Tracking vehicles across a city using a network of multiple cameras are pivotal for enhancing urban and traffic management systems. However, this task is riddled with challenges such as wide geographical coverage, frequent view obstructions, and the diverse appearances of vehicles from various angles.
To address these complexities, the proposed solution, dubbed Overlapped Vehicle Detection and Tracking using Multimodal Contrastive Domain Sharing Generative Adversarial Network optimized with Efficient Multi-camera system (MCDS-GAN), leverages cutting-edge techniques from computer vision, image processing, machine learning, and sensor fusion.
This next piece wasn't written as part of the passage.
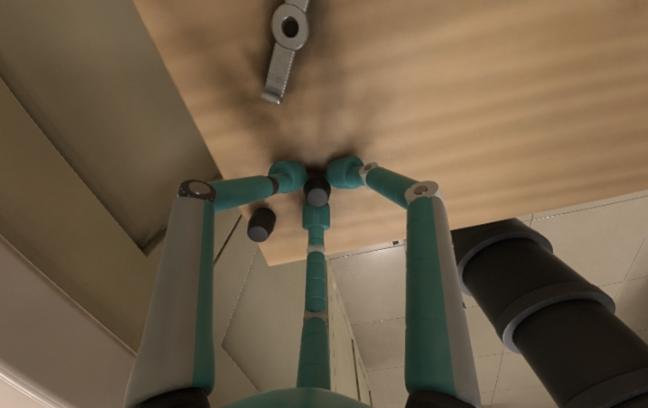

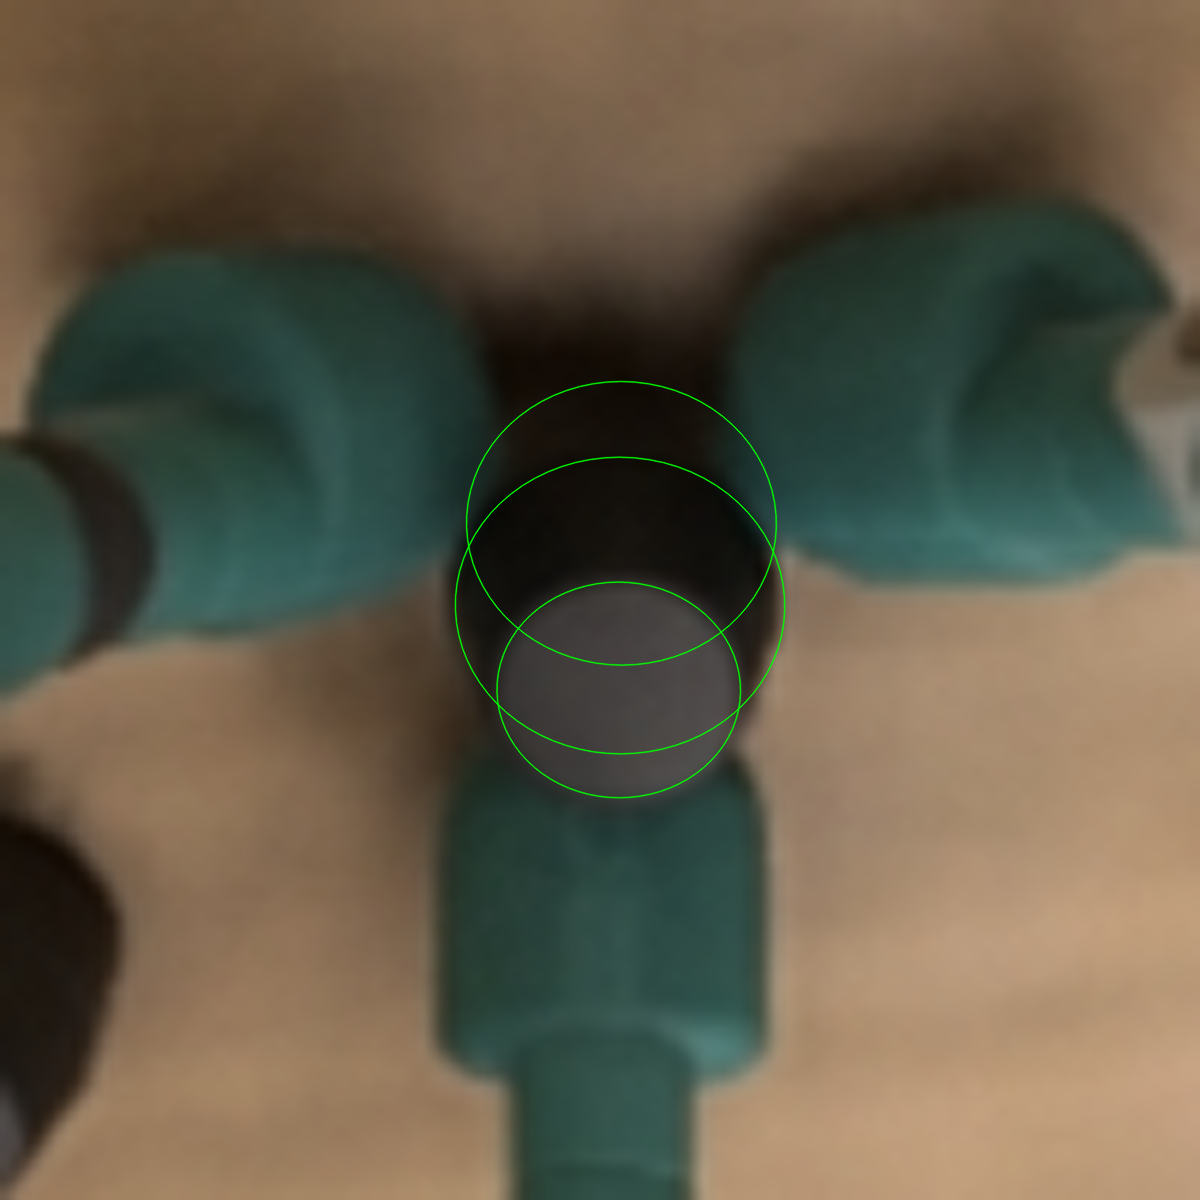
This advanced system detects and tracks vehicles even in scenarios where multiple camera views overlap, making it applicable across domains like traffic management, surveillance, and autonomous vehicles.
The methodology involves utilizing datasets like Common Objects in Context and ImageNet for training. Detection and tracking are performed using the Multimodal Contrastive Domain Sharing Generative Adversarial Network, followed by vehicle re-identification facilitated by the Topological Information Embedded Convolution Neural Network (TIE-CNN).
Moreover, optimization techniques are employed to ensure synchronization and efficiency within the system. Implemented in Python, the effectiveness of MCDS-GAN is rigorously evaluated using metrics such as Accuracy, Precision, Recall, Latency, Response Time, and Scalability. Simulation results showcase its superiority, achieving significantly higher accuracy rates compared to existing methods such as OC-MCT-OFOV, MT-MCT-VM-CLM, and TI-VRI.